Heeft je opname jou geholpen?

(Lange stilte) “Een vrijwillige opname in een psychiatrisch ziekenhuis is geen evidentie. Aangezien dit om een langdurige opname ging, was ik aangewezen op een gespecialiseerd ziekenhuis. Ik ben daar heel rebels geweest. Niet dat ik mij niet aan de regels wilde houden. Die zijn nodig en nuttig, maar de manier waarop daar vaak met mensen wordt omgegaan… (stilte) Je komt daar binnen en je wordt vaak als een ‘kleuter’ behandeld. Ze gaan er van uit dat je niets meer kan, dat zij alles voor u moeten doen. Als je iets wilt ondernemen, moet je het komen vragen. Voor alle duidelijkheid: dat is in de hele sector zo, niet alleen in Brugge. En ik begrijp heel goed dat dat voor de meeste mensen op dat moment nodig is.”

Het probleem is de eenheidsworst. Er is dringend nood aan passende therapie op maat van de patiënt

“Maar het probleem is die eenheidsworst. En voor negen op de tien mensen zal dat wel goed zijn. Maar voor de andere tien procent helaas niet. Ze wilden dat ik mij liet leiden, maar het was eerder lijden. Ik stelde vragen bij mijn therapie. Ik heb mij vrijwillig laten opnemen omdat ik ervan overtuigd was dat ik daar intensief aan mezelf zou kunnen werken. Maar per week zat ik amper een uur bij de psycholoog en een kwartier bij de psychiater. Voor de rest was het echt bezigheidstherapie. Sorry maar daar word ik niet beter van. Ik denk dat er een gigantisch hiaat is. Het is een uitdaging om voor die tien procent ‘anderen’ een passende therapie te geven. Op maat van de patiënt.”

Hoe lang ben je gebleven?

“Mijn bedoeling was om enkele weken te blijven, het zijn uiteindelijk vier maanden geworden. Dat was niet de beste periode uit mijn leven. Maar of ze ook mijn leven beter gemaakt hebben? Ik ben wel rustiger geworden, mijn lontje is weer langer. En het was een veilige omgeving. Maar met een lange vakantie in de bergen had ik misschien wel hetzelfde bereikt.”

Hoe gaat het nu met jou?

“Met ups en downs. Ik ben weer aan het werk. Dat geeft mij regelmaat en structuur. Dat helpt want ik doe mijn job ontzettend graag. De vele warme reacties van mijn collega’s doen echt deugd. Maar het blijft voelen alsof ik overleef, niet alsof ik leef. Weet je waar ik veel aan heb gehad tijdens mijn verblijf in Brugge?
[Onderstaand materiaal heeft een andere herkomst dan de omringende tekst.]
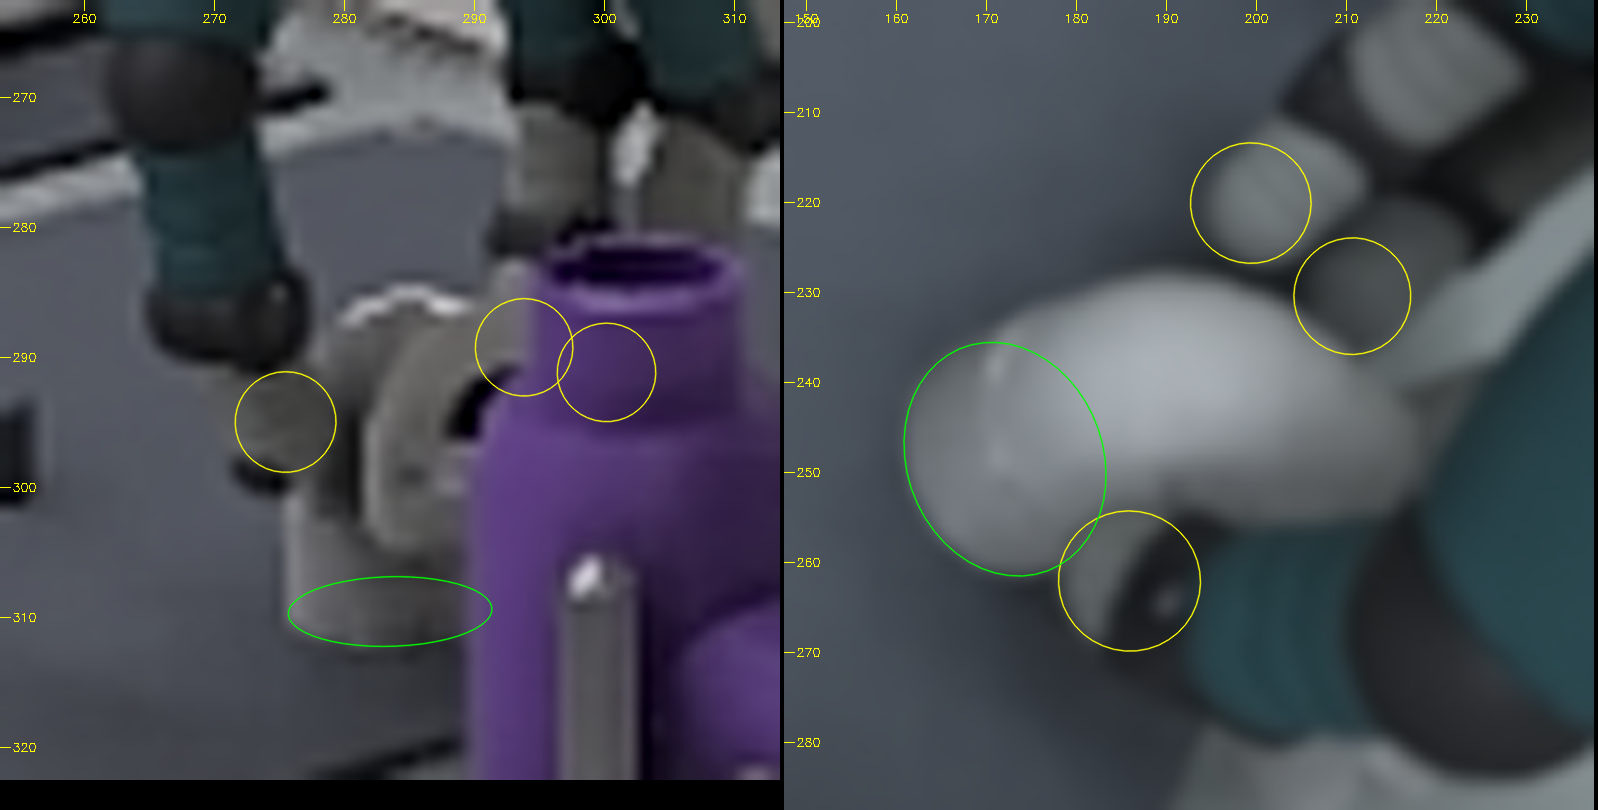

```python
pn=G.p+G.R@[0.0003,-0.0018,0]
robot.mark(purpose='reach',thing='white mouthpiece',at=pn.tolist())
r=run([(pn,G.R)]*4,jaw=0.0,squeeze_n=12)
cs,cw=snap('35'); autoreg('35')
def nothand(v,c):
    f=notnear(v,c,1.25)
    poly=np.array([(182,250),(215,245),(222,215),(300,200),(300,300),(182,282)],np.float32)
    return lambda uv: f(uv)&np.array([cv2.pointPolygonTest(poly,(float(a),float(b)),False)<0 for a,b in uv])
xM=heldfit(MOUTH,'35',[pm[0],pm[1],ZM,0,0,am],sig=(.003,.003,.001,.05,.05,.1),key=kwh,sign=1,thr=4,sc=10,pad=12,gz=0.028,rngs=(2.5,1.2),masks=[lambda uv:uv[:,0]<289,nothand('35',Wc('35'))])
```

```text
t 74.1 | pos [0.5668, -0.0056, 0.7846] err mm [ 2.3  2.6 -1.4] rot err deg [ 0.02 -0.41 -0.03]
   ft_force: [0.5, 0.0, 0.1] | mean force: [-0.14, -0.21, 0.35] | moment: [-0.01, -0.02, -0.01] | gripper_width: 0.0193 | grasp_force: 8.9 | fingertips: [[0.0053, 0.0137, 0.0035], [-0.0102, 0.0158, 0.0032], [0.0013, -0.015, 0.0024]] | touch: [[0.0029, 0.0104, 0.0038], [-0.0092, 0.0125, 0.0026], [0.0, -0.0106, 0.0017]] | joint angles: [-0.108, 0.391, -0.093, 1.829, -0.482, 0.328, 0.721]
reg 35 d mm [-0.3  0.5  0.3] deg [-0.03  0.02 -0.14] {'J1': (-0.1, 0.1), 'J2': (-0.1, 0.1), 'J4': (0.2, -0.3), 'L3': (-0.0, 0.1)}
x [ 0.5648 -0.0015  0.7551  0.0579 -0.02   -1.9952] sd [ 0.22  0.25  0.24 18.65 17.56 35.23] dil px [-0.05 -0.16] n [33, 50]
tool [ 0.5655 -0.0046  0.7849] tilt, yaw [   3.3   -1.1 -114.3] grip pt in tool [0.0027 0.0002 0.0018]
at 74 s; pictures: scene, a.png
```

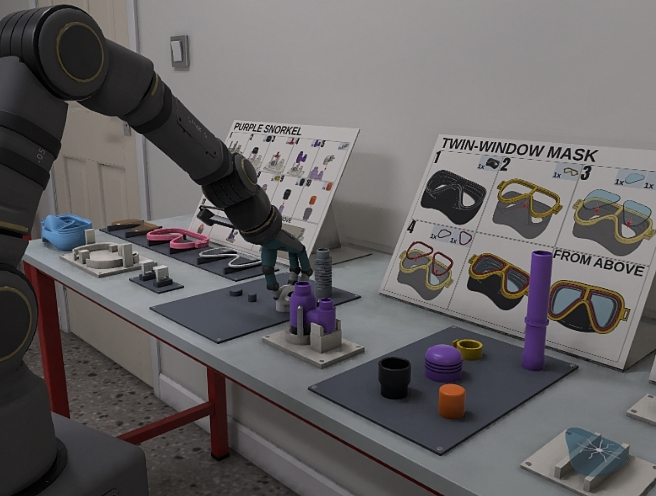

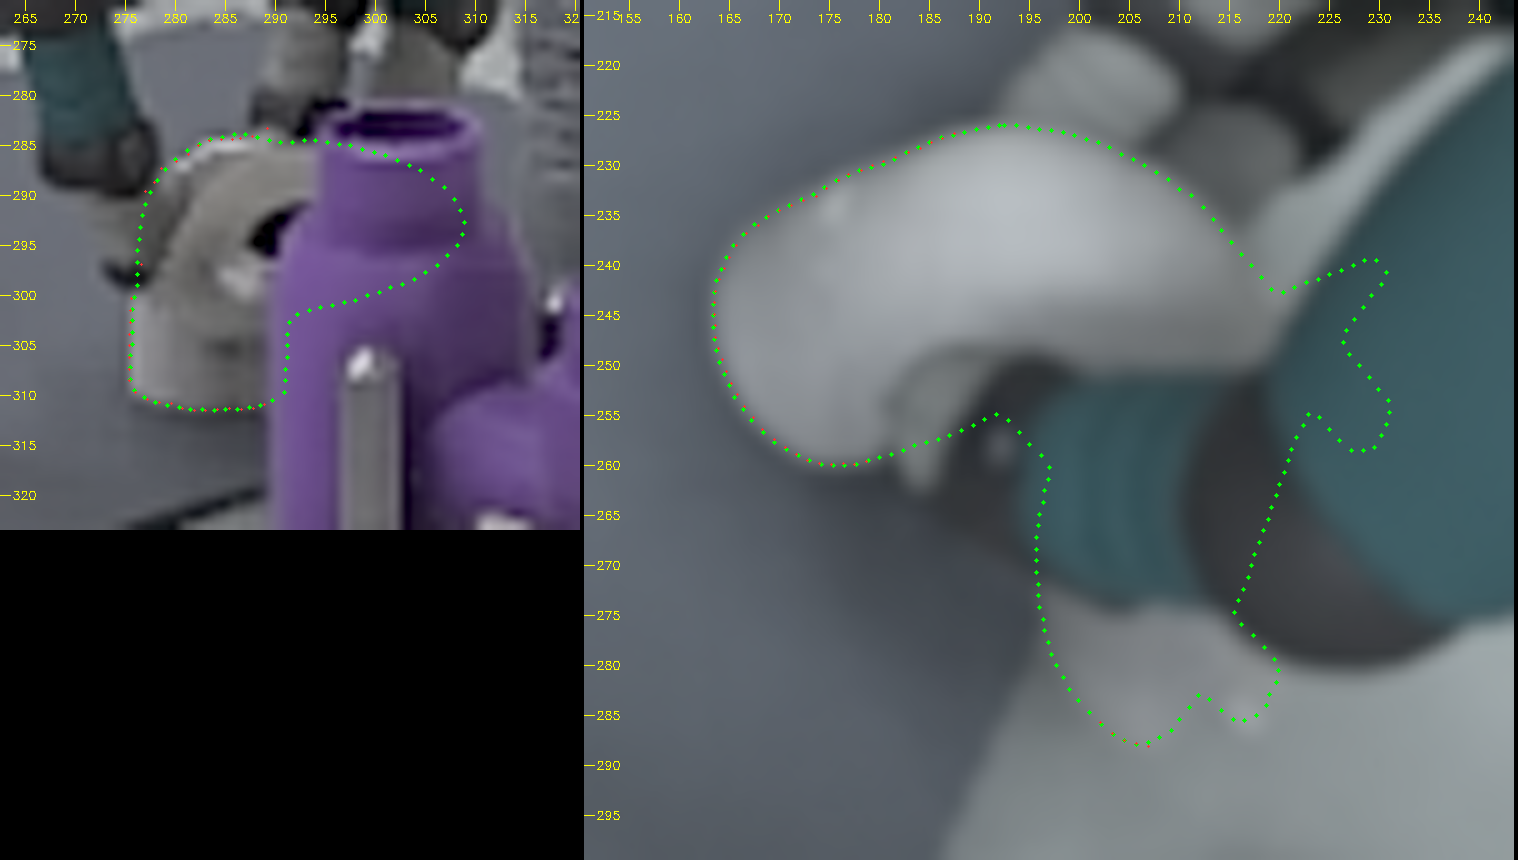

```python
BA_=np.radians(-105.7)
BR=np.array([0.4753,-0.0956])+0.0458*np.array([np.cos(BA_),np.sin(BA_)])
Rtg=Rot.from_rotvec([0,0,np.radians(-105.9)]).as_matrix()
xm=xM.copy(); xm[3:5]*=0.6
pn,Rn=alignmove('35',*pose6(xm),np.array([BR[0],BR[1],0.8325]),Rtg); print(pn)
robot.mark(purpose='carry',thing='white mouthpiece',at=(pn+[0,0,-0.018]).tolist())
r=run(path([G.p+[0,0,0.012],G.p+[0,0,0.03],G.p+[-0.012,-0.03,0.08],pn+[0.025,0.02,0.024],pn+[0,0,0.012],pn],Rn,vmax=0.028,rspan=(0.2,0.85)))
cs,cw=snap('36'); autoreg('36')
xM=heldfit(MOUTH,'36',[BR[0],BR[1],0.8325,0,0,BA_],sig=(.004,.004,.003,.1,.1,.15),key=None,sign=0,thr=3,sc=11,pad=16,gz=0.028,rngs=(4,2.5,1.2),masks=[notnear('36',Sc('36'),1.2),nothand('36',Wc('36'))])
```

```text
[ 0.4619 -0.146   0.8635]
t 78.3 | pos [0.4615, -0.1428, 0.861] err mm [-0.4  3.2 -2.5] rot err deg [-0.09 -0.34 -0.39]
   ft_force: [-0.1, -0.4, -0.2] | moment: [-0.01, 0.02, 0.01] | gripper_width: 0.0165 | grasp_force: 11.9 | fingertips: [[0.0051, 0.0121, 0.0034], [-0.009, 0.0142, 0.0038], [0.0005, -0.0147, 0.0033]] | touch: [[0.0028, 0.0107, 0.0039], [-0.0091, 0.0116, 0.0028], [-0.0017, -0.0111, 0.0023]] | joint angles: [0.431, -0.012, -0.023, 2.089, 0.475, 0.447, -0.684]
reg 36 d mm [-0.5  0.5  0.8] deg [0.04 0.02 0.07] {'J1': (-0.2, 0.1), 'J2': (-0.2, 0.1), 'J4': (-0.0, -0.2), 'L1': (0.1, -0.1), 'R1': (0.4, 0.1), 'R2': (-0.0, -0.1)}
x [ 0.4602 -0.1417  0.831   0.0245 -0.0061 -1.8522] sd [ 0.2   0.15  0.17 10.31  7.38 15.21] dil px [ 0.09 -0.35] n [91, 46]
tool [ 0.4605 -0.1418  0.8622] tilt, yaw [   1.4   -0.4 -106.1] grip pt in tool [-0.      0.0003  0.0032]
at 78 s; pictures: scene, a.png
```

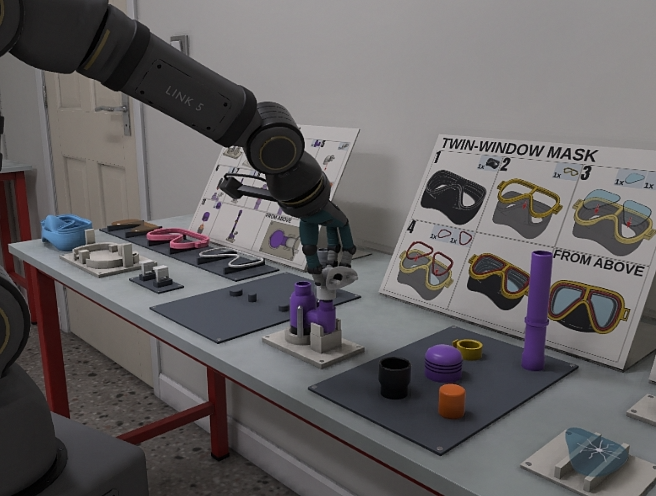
Al die hartelijke mensen die de moeite deden om mij te komen bezoeken. Babbels met niet-therapeuten zijn vaak de beste therapie.”

Er moet dus iets veranderen?

“Ja! Met mijn getuigenis wil ik onze beleidsmakers duidelijk maken dat onze geestelijke gezondheidszorg nog vaak zo stiefmoederlijk wordt behandeld. Weg met het taboe rond psychische problemen. Het zal misschien maar een klein steentje zijn dat ik in een grote rivier kan verleggen, maar ik wil het onbespreekbare bespreekbaar maken. En als ik door mijn getuigenis één iemand zijn leven kan redden, dan ben ik content.”